Question

If in a triangle ABC, a, b, c, and angle A is given and \[c\sin A < a < c\], then which of the following is true?
A. \[{b_1} + {b_2} = 2c\cos A\]
B. \[{b_1} + {b_2} = c\cos A\]
C. \[{b_1} + {b_2} = 3c\cos A\]
D. \[{b_1} + {b_2} = 4c\cos A\]

Answer 1

Hint: We will use cosine law to find a quadratic equation of b.
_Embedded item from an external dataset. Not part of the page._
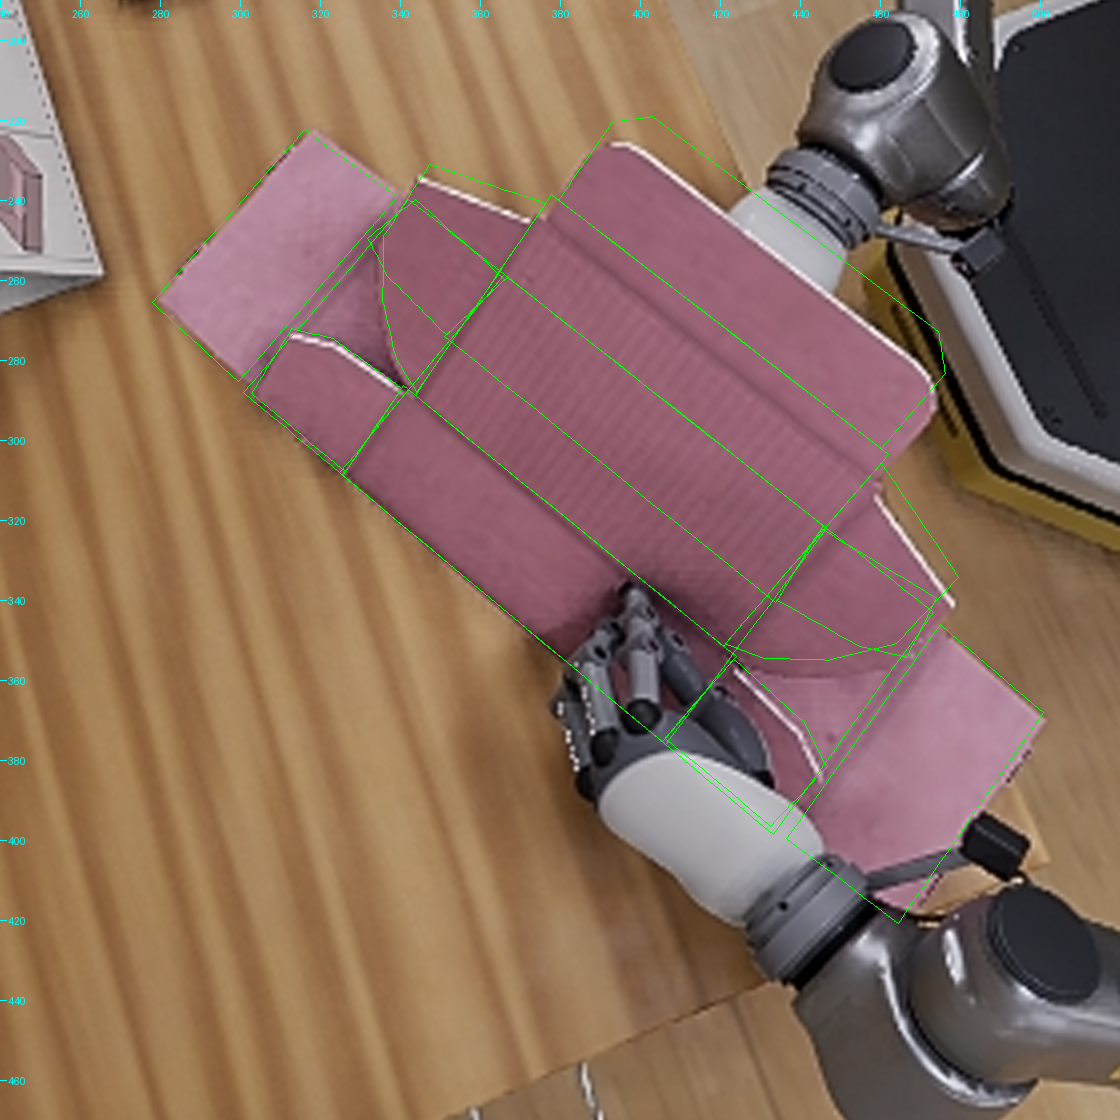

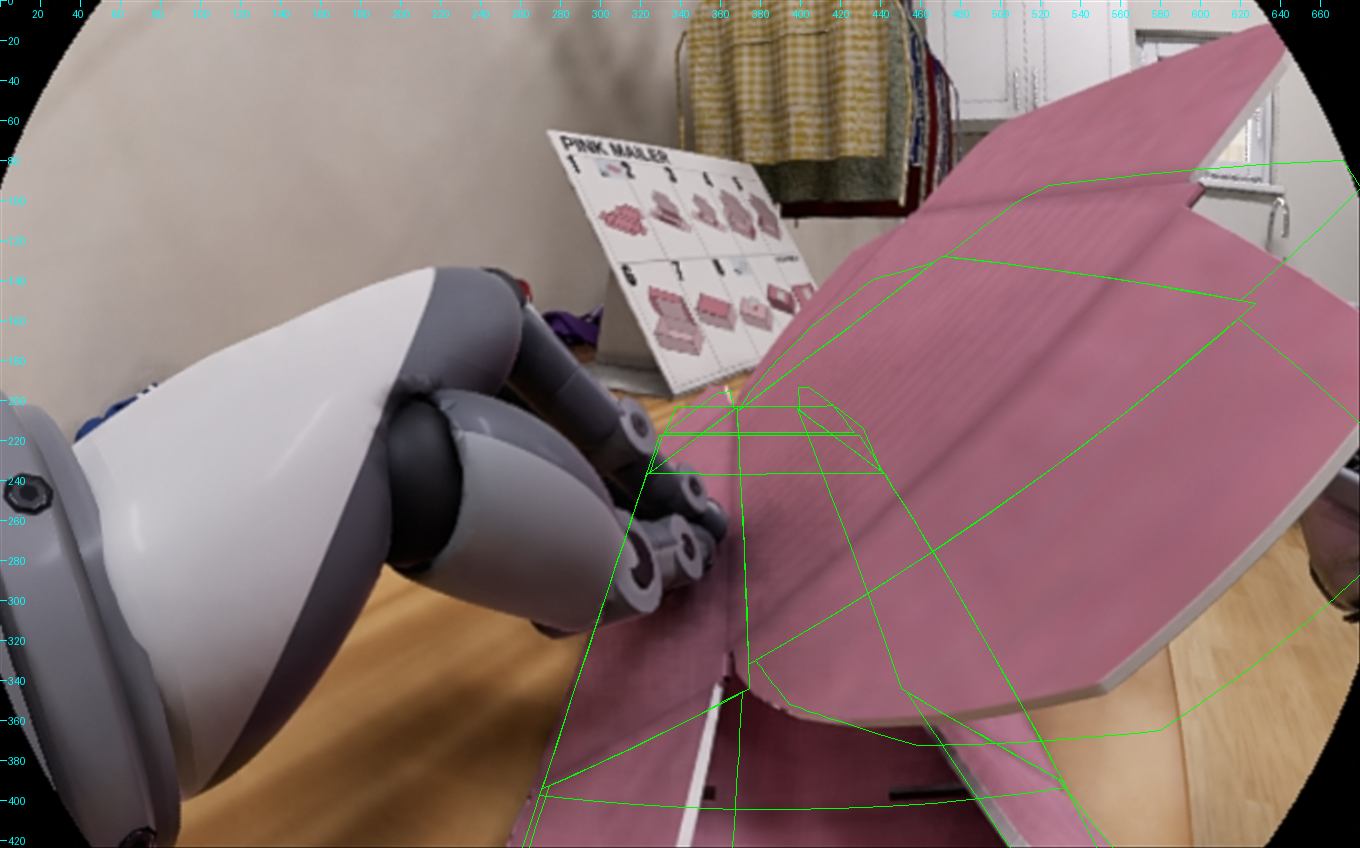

Then we will apply the sum of roots formula to get the desired result.

Formula used:
The sum of roots of a quadratic equation \[A{x^2} + Bx + C = 0\] is \[ - \dfrac{B}{A}\].
The cosine law is:
\[{a^2} = {b^2} + {c^2} - 2bc\cos A\]
\[{b^2} = {a^2} + {c^2} - 2ac\cos B\]
\[{c^2} = {a^2} + {b^2} - 2ab\cos C\]

Complete step by step solution:
Taking cosine law \[{a^2} = {b^2} + {c^2} - 2bc\cos A\]
Now rewrite the above equation
\[{b^2} - 2bc\cos A + {c^2} - {a^2} = 0\]
\[ \Rightarrow {b^2} - \left( {2c\cos A} \right)b + \left( {{c^2} - {a^2}} \right) = 0\] ….(i)
The above equation is a quadratic equation of b.
Compare equation (i) with \[A{x^2} + Bx + C = 0\]
A = 1, \[B = - 2c\cos A\], and \[C = {c^2} - {a^2}\]
Assume that \[{b_1}\] and \[{b_2}\] are the roots of the above equation.
Apply the formula sum of roots for equation (i)
\[{b_1} + {b_2} = \dfrac{{2c\cos A}}{1}\]
\[ \Rightarrow {b_1} + {b_2} = 2c\cos A\]
Hence option A is the correct option.

Note: Some students are confused with the formula of the sum of roots of a quadratic equation and the product of roots of a quadratic equation. They used \[\dfrac{C}{A}\] as a sum of the roots of the equation \[A{x^2} + Bx + C = 0\] which is an incorrect formula. The correct formula is the sum of the roots of the quadratic equation \[A{x^2} + Bx + C = 0\] is \[ - \dfrac{B}{A}\].